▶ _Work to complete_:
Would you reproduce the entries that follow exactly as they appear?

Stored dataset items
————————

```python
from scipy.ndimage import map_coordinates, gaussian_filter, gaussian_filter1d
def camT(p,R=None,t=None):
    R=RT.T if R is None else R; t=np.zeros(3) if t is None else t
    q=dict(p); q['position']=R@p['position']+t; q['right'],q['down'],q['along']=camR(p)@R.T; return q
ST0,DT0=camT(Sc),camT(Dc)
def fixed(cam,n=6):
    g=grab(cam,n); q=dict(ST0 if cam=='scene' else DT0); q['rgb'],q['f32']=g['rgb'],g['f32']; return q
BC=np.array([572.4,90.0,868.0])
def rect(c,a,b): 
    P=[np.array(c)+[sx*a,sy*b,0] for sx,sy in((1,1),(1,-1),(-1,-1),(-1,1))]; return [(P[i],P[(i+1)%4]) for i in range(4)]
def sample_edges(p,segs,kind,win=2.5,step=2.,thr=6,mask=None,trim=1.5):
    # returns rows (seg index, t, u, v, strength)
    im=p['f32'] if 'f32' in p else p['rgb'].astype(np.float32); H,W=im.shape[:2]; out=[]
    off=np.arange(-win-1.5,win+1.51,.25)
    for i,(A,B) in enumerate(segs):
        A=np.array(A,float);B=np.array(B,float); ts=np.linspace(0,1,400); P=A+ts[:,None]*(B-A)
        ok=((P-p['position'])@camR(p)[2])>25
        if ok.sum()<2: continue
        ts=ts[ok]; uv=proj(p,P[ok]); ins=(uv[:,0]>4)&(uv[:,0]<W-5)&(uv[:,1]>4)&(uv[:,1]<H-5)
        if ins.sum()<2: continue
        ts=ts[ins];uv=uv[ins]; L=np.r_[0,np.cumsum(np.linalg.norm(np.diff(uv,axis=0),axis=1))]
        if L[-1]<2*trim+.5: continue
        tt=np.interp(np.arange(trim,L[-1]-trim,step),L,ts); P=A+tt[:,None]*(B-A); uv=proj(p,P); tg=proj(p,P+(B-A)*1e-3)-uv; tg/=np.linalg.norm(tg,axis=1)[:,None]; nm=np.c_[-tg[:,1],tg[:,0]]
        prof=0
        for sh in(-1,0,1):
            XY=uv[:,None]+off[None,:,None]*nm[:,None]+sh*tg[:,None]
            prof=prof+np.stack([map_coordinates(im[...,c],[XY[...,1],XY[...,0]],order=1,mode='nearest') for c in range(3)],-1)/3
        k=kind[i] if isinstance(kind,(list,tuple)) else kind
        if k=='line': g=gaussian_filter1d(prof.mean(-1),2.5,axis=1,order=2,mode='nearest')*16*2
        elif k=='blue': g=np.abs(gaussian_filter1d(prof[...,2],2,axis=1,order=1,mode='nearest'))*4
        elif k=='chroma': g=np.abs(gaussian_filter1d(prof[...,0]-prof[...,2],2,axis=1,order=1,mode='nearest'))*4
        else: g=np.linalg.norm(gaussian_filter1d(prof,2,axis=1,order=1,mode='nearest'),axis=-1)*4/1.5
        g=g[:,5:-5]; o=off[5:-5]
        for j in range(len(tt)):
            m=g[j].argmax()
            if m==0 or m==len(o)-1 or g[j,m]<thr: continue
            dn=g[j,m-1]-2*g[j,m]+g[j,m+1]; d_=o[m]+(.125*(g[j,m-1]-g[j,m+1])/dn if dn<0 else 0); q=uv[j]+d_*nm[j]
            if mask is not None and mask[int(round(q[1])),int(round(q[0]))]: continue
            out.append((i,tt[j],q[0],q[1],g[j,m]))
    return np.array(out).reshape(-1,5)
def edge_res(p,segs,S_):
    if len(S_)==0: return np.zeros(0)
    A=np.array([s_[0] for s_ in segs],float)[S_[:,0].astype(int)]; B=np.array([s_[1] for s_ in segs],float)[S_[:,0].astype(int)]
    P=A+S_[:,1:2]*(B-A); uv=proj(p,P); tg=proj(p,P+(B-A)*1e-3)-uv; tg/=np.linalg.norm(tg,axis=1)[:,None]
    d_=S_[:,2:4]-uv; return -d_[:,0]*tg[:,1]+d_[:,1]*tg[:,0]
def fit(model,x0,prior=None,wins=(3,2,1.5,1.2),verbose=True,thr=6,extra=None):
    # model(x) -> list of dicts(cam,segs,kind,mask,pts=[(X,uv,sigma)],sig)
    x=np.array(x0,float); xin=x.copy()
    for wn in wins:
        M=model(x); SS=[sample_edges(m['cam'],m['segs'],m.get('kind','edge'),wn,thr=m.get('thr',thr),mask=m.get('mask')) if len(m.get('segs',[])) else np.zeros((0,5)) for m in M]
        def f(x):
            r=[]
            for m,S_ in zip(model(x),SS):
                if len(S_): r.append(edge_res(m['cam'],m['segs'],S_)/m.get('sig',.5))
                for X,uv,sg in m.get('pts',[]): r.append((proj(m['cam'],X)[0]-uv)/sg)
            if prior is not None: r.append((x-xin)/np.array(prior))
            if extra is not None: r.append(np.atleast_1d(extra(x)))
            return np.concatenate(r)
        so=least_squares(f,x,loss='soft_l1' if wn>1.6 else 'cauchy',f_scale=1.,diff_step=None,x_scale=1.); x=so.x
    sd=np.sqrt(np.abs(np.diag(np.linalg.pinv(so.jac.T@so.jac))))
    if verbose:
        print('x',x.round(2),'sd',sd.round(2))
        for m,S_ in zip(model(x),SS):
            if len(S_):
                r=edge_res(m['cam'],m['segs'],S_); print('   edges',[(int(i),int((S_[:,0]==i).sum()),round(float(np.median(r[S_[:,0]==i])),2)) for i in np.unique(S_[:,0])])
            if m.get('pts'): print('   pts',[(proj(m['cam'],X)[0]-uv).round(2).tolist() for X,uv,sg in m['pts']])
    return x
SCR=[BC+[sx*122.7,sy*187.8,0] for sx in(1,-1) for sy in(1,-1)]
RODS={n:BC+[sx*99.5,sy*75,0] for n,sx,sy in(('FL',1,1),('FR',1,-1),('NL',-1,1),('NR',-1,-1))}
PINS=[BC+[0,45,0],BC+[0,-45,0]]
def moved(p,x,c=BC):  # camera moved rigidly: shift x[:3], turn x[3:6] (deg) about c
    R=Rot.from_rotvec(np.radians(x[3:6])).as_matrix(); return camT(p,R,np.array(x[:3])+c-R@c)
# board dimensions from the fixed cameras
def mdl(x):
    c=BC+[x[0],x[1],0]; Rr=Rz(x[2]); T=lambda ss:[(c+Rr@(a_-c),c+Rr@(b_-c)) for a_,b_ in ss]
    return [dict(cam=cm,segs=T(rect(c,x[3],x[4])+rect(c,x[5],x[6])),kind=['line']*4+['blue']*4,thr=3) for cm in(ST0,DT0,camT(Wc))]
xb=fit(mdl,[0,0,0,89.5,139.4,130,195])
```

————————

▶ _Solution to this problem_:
```python
from scipy.ndimage import map_coordinates, gaussian_filter, gaussian_filter1d
def camT(p,R=None,t=None):
    R=RT.T if R is None else R; t=np.zeros(3) if t is None else t
    q=dict(p); q['position']=R@p['position']+t; q['right'],q['down'],q['along']=camR(p)@R.T; return q
ST0,DT0=camT(Sc),camT(Dc)
def fixed(cam,n=6):
    g=grab(cam,n); q=dict(ST0 if cam=='scene' else DT0); q['rgb'],q['f32']=g['rgb'],g['f32']; return q
BC=np.array([572.4,90.0,868.0])
def rect(c,a,b): 
    P=[np.array(c)+[sx*a,sy*b,0] for sx,sy in((1,1),(1,-1),(-1,-1),(-1,1))]; return [(P[i],P[(i+1)%4]) for i in range(4)]
def sample_edges(p,segs,kind,win=2.5,step=2.,thr=6,mask=None,trim=1.5):
    # returns rows (seg index, t, u, v, strength)
    im=p['f32'] if 'f32' in p else p['rgb'].astype(np.float32); H,W=im.shape[:2]; out=[]
    off=np.arange(-win-1.5,win+1.51,.25)
    for i,(A,B) in enumerate(segs):
        A=np.array(A,float);B=np.array(B,float); ts=np.linspace(0,1,400); P=A+ts[:,None]*(B-A)
        ok=((P-p['position'])@camR(p)[2])>25
        if ok.sum()<2: continue
        ts=ts[ok]; uv=proj(p,P[ok]); ins=(uv[:,0]>4)&(uv[:,0]<W-5)&(uv[:,1]>4)&(uv[:,1]<H-5)
        if ins.sum()<2: continue
        ts=ts[ins];uv=uv[ins]; L=np.r_[0,np.cumsum(np.linalg.norm(np.diff(uv,axis=0),axis=1))]
        if L[-1]<2*trim+.5: continue
        tt=np.interp(np.arange(trim,L[-1]-trim,step),L,ts); P=A+tt[:,None]*(B-A); uv=proj(p,P); tg=proj(p,P+(B-A)*1e-3)-uv; tg/=np.linalg.norm(tg,axis=1)[:,None]; nm=np.c_[-tg[:,1],tg[:,0]]
        prof=0
        for sh in(-1,0,1):
            XY=uv[:,None]+off[None,:,None]*nm[:,None]+sh*tg[:,None]
            prof=prof+np.stack([map_coordinates(im[...,c],[XY[...,1],XY[...,0]],order=1,mode='nearest') for c in range(3)],-1)/3
        k=kind[i] if isinstance(kind,(list,tuple)) else kind
        if k=='line': g=gaussian_filter1d(prof.mean(-1),2.5,axis=1,order=2,mode='nearest')*16*2
        elif k=='blue': g=np.abs(gaussian_filter1d(prof[...,2],2,axis=1,order=1,mode='nearest'))*4
        elif k=='chroma': g=np.abs(gaussian_filter1d(prof[...,0]-prof[...,2],2,axis=1,order=1,mode='nearest'))*4
        else: g=np.linalg.norm(gaussian_filter1d(prof,2,axis=1,order=1,mode='nearest'),axis=-1)*4/1.5
        g=g[:,5:-5]; o=off[5:-5]
        for j in range(len(tt)):
            m=g[j].argmax()
            if m==0 or m==len(o)-1 or g[j,m]<thr: continue
            dn=g[j,m-1]-2*g[j,m]+g[j,m+1]; d_=o[m]+(.125*(g[j,m-1]-g[j,m+1])/dn if dn<0 else 0); q=uv[j]+d_*nm[j]
            if mask is not None and mask[int(round(q[1])),int(round(q[0]))]: continue
            out.append((i,tt[j],q[0],q[1],g[j,m]))
    return np.array(out).reshape(-1,5)
def edge_res(p,segs,S_):
    if len(S_)==0: return np.zeros(0)
    A=np.array([s_[0] for s_ in segs],float)[S_[:,0].astype(int)]; B=np.array([s_[1] for s_ in segs],float)[S_[:,0].astype(int)]
    P=A+S_[:,1:2]*(B-A); uv=proj(p,P); tg=proj(p,P+(B-A)*1e-3)-uv; tg/=np.linalg.norm(tg,axis=1)[:,None]
    d_=S_[:,2:4]-uv; return -d_[:,0]*tg[:,1]+d_[:,1]*tg[:,0]
def fit(model,x0,prior=None,wins=(3,2,1.5,1.2),verbose=True,thr=6,extra=None):
    # model(x) -> list of dicts(cam,segs,kind,mask,pts=[(X,uv,sigma)],sig)
    x=np.array(x0,float); xin=x.copy()
    for wn in wins:
        M=model(x); SS=[sample_edges(m['cam'],m['segs'],m.get('kind','edge'),wn,thr=m.get('thr',thr),mask=m.get('mask')) if len(m.get('segs',[])) else np.zeros((0,5)) for m in M]
        def f(x):
            r=[]
            for m,S_ in zip(model(x),SS):
                if len(S_): r.append(edge_res(m['cam'],m['segs'],S_)/m.get('sig',.5))
                for X,uv,sg in m.get('pts',[]): r.append((proj(m['cam'],X)[0]-uv)/sg)
            if prior is not None: r.append((x-xin)/np.array(prior))
            if extra is not None: r.append(np.atleast_1d(extra(x)))
            return np.concatenate(r)
        so=least_squares(f,x,loss='soft_l1' if wn>1.6 else 'cauchy',f_scale=1.,diff_step=None,x_scale=1.); x=so.x
    sd=np.sqrt(np.abs(np.diag(np.linalg.pinv(so.jac.T@so.jac))))
    if verbose:
        print('x',x.round(2),'sd',sd.round(2))
        for m,S_ in zip(model(x),SS):
            if len(S_):
                r=edge_res(m['cam'],m['segs'],S_); print('   edges',[(int(i),int((S_[:,0]==i).sum()),round(float(np.median(r[S_[:,0]==i])),2)) for i in np.unique(S_[:,0])])
            if m.get('pts'): print('   pts',[(proj(m['cam'],X)[0]-uv).round(2).tolist() for X,uv,sg in m['pts']])
    return x
SCR=[BC+[sx*122.7,sy*187.8,0] for sx in(1,-1) for sy in(1,-1)]
RODS={n:BC+[sx*99.5,sy*75,0] for n,sx,sy in(('FL',1,1),('FR',1,-1),('NL',-1,1),('NR',-1,-1))}
PINS=[BC+[0,45,0],BC+[0,-45,0]]
def moved(p,x,c=BC):  # camera moved rigidly: shift x[:3], turn x[3:6] (deg) about c
    R=Rot.from_rotvec(np.radians(x[3:6])).as_matrix(); return camT(p,R,np.array(x[:3])+c-R@c)
# board dimensions from the fixed cameras
def mdl(x):
    c=BC+[x[0],x[1],0]; Rr=Rz(x[2]); T=lambda ss:[(c+Rr@(a_-c),c+Rr@(b_-c)) for a_,b_ in ss]
    return [dict(cam=cm,segs=T(rect(c,x[3],x[4])+rect(c,x[5],x[6])),kind=['line']*4+['blue']*4,thr=3) for cm in(ST0,DT0,camT(Wc))]
xb=fit(mdl,[0,0,0,89.5,139.4,130,195])
```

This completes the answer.